En estos momentos de intensa dificultad económica todas las miradas y las reclamaciones se dirigen hacia el Gobierno de España. Hay una cierta idea extendida de que las soluciones deben provenir del Gobierno, sin que falte cierta razón a ello por cuanto que las reformas estructurales que se deben acometer dependen en gran medida de él y, sobre todo, porque a él le corresponde asumir el liderazgo político en estos momentos y la capacidad pedagógica de hacer comprender a toda la ciudadanía el difícil camino que se nos avecina.
Sin embargo, también es decisivo ser conscientes de que tanto nuestro sistema institucional como nuestro entramado social presentan una enorme complejidad, al extremo de que sin la colaboración de todos los poderes políticos y sociales poca efectividad tendrá el conjunto de medidas que se acometan desde el poder central. Sin que nadie renuncie al papel representativo que le corresponde, en estos momentos ha de reclamarse un mínimo de lealtad institucional. Las Administraciones autonómicas y locales, sin dejar de defender los intereses territoriales a los que representan, deben actuar con coherencia a lo que en paralelo le exigen al Gobierno central. La oposición, sin renunciar a su aspiración de convertirse en alternativa de poder, no puede criticar lo que en su fuero interno asume como necesario y haría en los mismos términos de ganar las próximas elecciones. Jueces y juristas, sin dejar de reclamar el pleno respeto a nuestro Estado de Derecho, asumiendo la complejidad de nuestro sistema legal, deberían colaborar proponiendo y facilitando aquellas fórmulas que ayuden a materializar las medidas necesarias, no situándose en la cómoda posición de resaltar la imposibilidad de articularlas. Quienes escriben en los medios, sin dejar de asumir el papel crítico que les corresponde, deberían ser prudentes en sus valoraciones antes que sucumbir a la fácil tentación de la propagación de rumores infundados.

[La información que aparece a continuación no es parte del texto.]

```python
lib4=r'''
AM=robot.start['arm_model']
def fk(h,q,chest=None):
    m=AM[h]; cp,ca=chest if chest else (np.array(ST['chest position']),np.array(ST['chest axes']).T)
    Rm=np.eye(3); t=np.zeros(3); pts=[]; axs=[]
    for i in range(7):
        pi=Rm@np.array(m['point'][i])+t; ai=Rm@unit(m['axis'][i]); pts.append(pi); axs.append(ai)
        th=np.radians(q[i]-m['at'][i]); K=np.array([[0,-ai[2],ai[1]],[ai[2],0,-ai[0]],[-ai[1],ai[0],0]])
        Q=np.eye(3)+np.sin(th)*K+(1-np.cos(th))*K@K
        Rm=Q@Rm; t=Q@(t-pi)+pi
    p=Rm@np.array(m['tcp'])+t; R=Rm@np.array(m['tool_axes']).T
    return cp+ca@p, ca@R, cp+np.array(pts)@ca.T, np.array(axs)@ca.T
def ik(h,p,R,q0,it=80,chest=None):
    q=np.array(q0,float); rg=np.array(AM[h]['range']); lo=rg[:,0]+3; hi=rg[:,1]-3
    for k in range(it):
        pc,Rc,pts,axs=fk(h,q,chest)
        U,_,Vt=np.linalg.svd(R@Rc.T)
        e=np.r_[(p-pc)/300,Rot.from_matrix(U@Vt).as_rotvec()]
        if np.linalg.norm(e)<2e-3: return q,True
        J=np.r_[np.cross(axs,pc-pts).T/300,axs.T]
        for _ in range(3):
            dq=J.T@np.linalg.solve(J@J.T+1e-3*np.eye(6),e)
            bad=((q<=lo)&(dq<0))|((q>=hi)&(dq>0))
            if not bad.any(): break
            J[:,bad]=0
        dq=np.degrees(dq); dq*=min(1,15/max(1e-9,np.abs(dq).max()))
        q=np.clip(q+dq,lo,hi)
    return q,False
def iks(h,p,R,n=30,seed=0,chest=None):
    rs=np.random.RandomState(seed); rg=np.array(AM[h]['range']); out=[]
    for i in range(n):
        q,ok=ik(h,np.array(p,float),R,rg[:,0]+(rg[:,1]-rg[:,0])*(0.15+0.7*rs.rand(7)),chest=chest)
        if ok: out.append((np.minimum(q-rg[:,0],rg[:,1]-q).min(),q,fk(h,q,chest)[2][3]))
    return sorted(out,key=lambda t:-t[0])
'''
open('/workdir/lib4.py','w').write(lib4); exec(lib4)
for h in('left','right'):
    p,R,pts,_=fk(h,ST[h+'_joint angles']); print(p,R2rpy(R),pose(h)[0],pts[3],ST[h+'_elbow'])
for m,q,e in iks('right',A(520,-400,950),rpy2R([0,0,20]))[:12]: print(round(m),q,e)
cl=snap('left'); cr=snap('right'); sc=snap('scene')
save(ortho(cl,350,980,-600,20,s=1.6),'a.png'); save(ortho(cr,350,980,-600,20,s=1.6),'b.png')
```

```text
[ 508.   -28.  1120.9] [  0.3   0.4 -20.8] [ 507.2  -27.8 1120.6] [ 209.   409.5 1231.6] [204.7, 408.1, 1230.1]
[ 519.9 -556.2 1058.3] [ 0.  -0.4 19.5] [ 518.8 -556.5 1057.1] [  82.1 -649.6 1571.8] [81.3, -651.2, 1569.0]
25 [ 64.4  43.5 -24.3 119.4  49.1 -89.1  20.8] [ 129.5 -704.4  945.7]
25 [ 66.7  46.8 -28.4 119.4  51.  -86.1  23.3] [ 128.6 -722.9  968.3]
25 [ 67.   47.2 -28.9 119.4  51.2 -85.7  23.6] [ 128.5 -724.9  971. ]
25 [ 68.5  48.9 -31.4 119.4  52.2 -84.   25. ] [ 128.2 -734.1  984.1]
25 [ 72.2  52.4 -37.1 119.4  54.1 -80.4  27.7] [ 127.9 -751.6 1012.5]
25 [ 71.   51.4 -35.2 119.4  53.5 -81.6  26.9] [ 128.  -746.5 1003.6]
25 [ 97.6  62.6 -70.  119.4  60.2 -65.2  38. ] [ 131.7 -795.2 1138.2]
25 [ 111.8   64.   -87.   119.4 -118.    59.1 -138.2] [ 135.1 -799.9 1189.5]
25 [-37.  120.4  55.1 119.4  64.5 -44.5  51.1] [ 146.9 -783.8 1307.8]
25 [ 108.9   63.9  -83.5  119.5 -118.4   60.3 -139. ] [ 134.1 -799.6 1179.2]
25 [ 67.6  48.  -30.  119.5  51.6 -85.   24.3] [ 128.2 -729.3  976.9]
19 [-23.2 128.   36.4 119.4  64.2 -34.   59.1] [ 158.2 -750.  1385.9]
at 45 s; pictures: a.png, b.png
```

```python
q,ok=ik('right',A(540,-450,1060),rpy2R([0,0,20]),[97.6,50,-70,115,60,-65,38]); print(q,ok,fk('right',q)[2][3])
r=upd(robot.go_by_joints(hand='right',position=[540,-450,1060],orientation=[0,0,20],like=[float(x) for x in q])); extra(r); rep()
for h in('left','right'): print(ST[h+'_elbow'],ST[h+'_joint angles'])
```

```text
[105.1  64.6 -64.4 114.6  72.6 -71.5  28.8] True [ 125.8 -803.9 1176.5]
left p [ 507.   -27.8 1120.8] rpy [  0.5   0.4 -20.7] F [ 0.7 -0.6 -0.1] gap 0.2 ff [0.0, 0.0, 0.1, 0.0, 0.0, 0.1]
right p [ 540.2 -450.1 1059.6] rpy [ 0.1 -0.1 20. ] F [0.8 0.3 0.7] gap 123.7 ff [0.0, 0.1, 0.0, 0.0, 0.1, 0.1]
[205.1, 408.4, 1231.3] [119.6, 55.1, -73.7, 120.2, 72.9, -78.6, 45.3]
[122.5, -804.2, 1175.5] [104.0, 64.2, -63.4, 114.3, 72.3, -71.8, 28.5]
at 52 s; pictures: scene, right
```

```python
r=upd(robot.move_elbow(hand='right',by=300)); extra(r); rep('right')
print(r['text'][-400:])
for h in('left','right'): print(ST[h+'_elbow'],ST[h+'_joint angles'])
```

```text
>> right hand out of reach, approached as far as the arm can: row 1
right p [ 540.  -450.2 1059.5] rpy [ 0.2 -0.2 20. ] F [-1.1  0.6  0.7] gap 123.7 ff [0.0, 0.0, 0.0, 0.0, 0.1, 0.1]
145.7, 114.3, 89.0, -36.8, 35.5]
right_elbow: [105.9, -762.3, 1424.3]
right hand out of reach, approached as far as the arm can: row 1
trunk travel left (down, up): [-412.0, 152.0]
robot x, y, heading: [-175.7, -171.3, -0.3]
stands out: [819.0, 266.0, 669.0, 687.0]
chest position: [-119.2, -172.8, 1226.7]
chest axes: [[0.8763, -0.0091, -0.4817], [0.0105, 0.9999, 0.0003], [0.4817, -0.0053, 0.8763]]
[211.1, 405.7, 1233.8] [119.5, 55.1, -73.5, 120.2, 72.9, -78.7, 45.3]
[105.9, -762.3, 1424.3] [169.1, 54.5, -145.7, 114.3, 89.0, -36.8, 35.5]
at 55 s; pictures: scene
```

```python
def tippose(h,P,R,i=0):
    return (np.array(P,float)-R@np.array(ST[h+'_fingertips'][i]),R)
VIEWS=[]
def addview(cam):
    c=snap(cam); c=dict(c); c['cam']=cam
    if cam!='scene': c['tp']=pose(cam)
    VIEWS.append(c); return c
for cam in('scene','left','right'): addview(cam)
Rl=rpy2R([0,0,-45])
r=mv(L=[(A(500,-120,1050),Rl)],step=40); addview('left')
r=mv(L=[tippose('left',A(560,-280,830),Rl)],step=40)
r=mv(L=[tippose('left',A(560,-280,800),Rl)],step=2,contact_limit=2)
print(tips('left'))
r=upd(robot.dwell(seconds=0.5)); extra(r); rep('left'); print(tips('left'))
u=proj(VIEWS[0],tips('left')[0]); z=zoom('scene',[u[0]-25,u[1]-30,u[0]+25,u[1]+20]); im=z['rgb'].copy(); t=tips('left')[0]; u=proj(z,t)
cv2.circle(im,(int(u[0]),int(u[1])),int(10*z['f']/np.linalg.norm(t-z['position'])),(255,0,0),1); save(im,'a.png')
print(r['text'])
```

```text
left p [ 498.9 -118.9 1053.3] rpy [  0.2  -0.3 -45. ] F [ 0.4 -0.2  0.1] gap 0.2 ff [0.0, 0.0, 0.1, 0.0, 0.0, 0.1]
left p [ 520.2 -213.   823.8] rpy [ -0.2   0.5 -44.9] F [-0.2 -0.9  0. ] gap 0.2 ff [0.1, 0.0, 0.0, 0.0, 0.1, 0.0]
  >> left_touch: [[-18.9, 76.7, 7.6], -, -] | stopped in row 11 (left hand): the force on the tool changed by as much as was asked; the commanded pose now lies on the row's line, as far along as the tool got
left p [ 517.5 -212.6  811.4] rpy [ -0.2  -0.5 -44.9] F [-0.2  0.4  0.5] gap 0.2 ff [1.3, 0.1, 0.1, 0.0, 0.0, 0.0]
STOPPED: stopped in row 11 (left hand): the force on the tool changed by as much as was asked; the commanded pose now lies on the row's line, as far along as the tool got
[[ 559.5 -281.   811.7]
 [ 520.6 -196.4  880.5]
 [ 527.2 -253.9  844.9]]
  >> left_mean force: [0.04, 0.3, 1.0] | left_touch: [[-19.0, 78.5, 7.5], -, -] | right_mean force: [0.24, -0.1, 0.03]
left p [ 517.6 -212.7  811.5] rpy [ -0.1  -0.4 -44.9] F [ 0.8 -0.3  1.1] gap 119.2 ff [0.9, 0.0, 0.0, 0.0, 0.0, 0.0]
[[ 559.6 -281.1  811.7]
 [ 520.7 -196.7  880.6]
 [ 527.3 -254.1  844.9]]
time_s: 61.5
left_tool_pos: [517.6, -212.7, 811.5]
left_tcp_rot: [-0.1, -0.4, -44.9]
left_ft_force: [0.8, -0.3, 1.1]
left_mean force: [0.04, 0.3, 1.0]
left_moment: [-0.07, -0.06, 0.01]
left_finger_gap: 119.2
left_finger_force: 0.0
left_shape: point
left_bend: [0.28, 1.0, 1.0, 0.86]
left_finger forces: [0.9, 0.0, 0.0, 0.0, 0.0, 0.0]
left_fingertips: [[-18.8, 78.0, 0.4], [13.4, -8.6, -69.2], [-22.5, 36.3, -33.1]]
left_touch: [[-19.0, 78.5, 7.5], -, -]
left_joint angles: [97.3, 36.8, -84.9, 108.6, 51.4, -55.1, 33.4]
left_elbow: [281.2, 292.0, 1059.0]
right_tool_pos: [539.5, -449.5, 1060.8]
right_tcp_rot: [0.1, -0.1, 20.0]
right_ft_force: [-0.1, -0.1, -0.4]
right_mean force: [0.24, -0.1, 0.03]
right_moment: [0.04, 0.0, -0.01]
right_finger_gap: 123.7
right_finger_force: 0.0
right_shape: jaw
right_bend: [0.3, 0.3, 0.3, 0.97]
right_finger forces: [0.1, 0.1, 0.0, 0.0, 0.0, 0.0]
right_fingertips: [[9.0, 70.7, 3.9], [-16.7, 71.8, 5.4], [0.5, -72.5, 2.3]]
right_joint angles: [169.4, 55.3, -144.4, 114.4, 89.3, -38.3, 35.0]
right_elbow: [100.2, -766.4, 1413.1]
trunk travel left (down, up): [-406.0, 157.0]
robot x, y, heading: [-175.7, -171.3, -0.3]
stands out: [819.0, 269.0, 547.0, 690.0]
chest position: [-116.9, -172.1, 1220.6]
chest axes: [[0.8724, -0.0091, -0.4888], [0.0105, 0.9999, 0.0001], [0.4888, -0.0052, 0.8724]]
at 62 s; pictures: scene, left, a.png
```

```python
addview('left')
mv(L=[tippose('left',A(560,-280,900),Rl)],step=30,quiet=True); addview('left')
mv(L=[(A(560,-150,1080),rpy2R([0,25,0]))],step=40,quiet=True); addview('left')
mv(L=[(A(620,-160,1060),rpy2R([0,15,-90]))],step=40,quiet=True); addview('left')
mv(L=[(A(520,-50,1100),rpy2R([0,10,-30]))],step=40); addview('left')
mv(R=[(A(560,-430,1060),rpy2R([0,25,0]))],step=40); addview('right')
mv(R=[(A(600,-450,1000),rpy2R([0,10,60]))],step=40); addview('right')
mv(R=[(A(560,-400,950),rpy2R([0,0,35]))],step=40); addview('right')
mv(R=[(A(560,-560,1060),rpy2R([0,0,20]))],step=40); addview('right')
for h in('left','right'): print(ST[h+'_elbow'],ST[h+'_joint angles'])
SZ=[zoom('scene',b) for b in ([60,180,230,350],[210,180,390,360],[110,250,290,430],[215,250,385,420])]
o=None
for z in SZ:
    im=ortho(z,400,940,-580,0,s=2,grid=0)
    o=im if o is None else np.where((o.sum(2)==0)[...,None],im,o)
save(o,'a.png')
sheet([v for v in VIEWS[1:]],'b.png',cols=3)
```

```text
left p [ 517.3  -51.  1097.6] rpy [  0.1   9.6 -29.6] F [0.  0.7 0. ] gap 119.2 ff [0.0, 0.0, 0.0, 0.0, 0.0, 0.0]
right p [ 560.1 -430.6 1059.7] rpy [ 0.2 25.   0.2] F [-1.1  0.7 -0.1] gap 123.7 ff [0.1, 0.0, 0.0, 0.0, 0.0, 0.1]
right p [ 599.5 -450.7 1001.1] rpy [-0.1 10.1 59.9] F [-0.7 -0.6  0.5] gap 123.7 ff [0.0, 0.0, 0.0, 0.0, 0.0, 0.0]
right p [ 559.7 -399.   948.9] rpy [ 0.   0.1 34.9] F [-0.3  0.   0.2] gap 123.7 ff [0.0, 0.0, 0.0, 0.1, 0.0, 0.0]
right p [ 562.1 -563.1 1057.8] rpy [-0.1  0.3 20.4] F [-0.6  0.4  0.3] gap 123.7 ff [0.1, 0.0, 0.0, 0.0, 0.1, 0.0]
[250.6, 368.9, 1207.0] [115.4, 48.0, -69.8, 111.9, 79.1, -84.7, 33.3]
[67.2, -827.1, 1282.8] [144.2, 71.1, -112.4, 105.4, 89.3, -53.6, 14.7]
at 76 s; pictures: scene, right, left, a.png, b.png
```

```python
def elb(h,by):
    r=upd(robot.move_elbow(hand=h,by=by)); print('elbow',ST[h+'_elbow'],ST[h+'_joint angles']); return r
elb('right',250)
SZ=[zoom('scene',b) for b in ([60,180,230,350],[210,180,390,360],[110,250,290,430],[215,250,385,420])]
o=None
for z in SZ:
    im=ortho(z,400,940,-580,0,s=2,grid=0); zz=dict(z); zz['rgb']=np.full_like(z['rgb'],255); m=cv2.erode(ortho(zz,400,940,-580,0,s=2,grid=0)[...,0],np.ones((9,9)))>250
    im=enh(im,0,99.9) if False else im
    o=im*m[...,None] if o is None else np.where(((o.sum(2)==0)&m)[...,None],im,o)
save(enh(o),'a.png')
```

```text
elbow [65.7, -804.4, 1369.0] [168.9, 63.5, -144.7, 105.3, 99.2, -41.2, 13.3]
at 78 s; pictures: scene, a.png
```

Es en ese contexto donde también es esperable la colaboración de las organizaciones sindicales y empresariales en aquél ámbito en el que poseen el mayor grado de influencia y responsabilidad: la negociación colectiva. A veces se espera que una reforma laboral provenga esencialmente del cambio de la legislación, bastando con una orden dirigida al Boletín Oficial del Estado. Hoy, por el contrario, la complejidad de nuestro mercado y de las relaciones laborales muestra que al final son los convenios colectivos quienes marcan la evolución de los salarios, las posibilidades reales de un régimen de estabilidad en el empleo, la viabilidad de introducir mecanismos de flexibilidad interna sin necesidad de acudir a las decisiones más traumáticas de los despidos. Lo pactado en los convenios adquiere mayor importancia cuando, a resultas de nuestra plena integración monetaria en el euro, los Gobiernos nacionales ya no pueden acudir al fácil expediente de proceder a una fuerte devaluación de las monedas nacionales, tal como se hizo en crisis precedentes. El problema es que el convenio colectivo es un buen instrumento de reparto de la riqueza en los momentos de crecimiento, pero ahora se le exige que se transforme en un mecanismo de distribución de la pobreza, a la vista de que una crisis económica lo que saca a la luz es que todos nos hemos hecho más pobres. Se hace urgente, pues, que las organizaciones sindicales y empresariales aborden con decisión el compromiso que asumieron a principios de año de proceder a efectuar en el plazo de seis meses una reforma de la negociación colectiva: “su papel como procedimiento de fijación de las condiciones laborales y de determinación de las políticas de empleo, su capacidad de adaptación a las necesidades de los trabajadores, las empresas y sectores productivos y la mejora de la productividad, así como la estructura de la propia negociación”. No dudo que las Confederaciones sindicales estarán a la altura de las circunstancias, pues así lo han demostrado en el pasado.
Eso sí, de exigirse sacrificios, ello ha de hacerse con las correspondientes compensaciones y con un reparto equitativo entre todos. Ello ha de hacerse con compromisos de reparto de la riqueza cuando en el futuro las cosas vengan mejor dadas y ello no a través de meras declaraciones de intenciones. Como es exigible también que ciertos banqueros renuncien a esas pensiones desorbitadas que se aseguran a través de contratos blindados, algún gesto de apretarse el cinturón a esos cracks del deporte que ganan cantidades obscenas y, en general, de quienes más elevado patrimonio poseen.